Ah, she thought, both of them?
“You made it easy for them,” he went on. “Florinda is cunning; you should have worked that out by now. And Zoe, well, poor Zoe is putty in your aunt’s hands. Florinda enticed her to Sicily with promises of wealth and luxury, and even now that she knows it all, she still hopes the money can make her happy. That’s the most tragic part of it, don’t you think? Florinda is obsessed, just like her mother, your grandmother. But Zoe, credulous, malleable, ever-exploited Zoe—she just chases her dream of happiness.” The supercilious note gave his remarks a caustic undertone. “Florinda has promised your sister that she will succeed her. But Zoe has never understood what it means to be head of a
Mafia clan and of an Arcadian dynasty. She’s a pretty girl, she’s not stupid, but she’s very naive.”
“What do you want from me?” asked Rosa.
“First, your confidence.”
“And you think lying in wait for me in the dark and saying horrible things about my sister is the best way to get it?”
“Those horrible things, as you call them—you know yourself that they’re the truth. You saw through Zoe long ago, her weaknesses, her volatility.
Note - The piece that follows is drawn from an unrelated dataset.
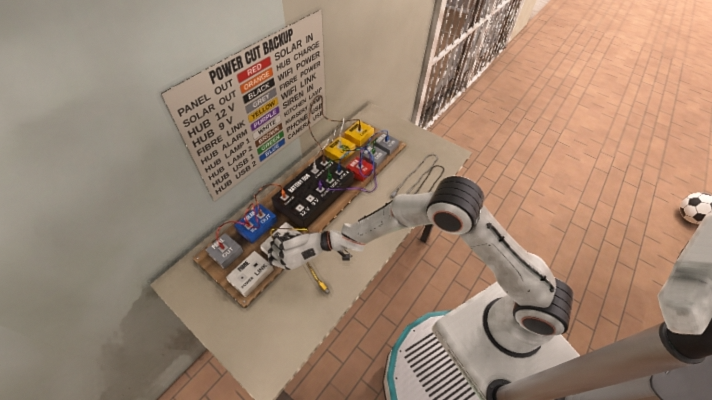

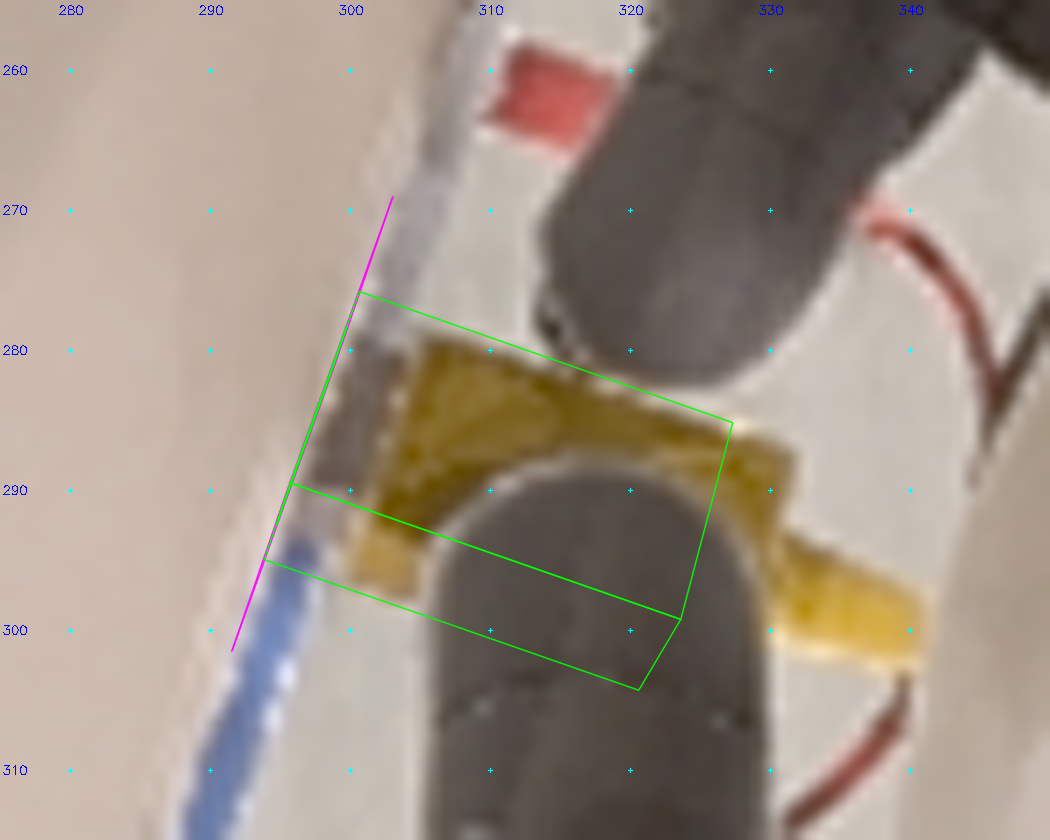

If anyone knows that she’d never make an even halfway good clan leader, it’s you. Zoe, among all the other capi of the families? Come off it, Rosa, you might as well throw her into a pool full of sharks and see what’s left when they’ve finished with her.”
“Does Florinda know that you’re against her plans?”
“Why, of course! She’s still devoted to me, but she is also full of arrogance. She refuses to admit that she’s wrong. She thinks she has plenty of time to make something of Zoe—to turn your sister into something she will never be. You, on the other hand, Rosa, have exactly what it takes.”
She laughed bitterly.
“You are not afraid. You’ve known the dark side of fate, and it didn’t break your spirit, it made you grow. You are perfect, Rosa. There’s still a lot for you to learn, but the prerequisites are all there. You’re much more like your father than Zoe is, and that may be what Florinda dislikes so much. She has never forgiven him for turning his back on the clan for your mother. Maybe she’s afraid you might do something similar.”
Her mouth was dry, her gums as raw as sandpaper. She felt sick, exhausted. And here he was talking drivel about growth and perfection. “You’re crazy.”
Quick as lightning, he was out of the chair, and a few steps brought him right up to her. She was still holding the gun, but they both knew she wasn’t going to fire it. At their first meeting in the forest, he had hit her, but he didn’t try that this time. He simply looked at her with his one bright, watchful eye.
“Oh, I don’t mind if you call me names. Zoe never did. You have a will of your own, you’re a fighter. You’ll learn to show respect, and you’ll learn much else as well. You’ll find that I’m a good teacher.”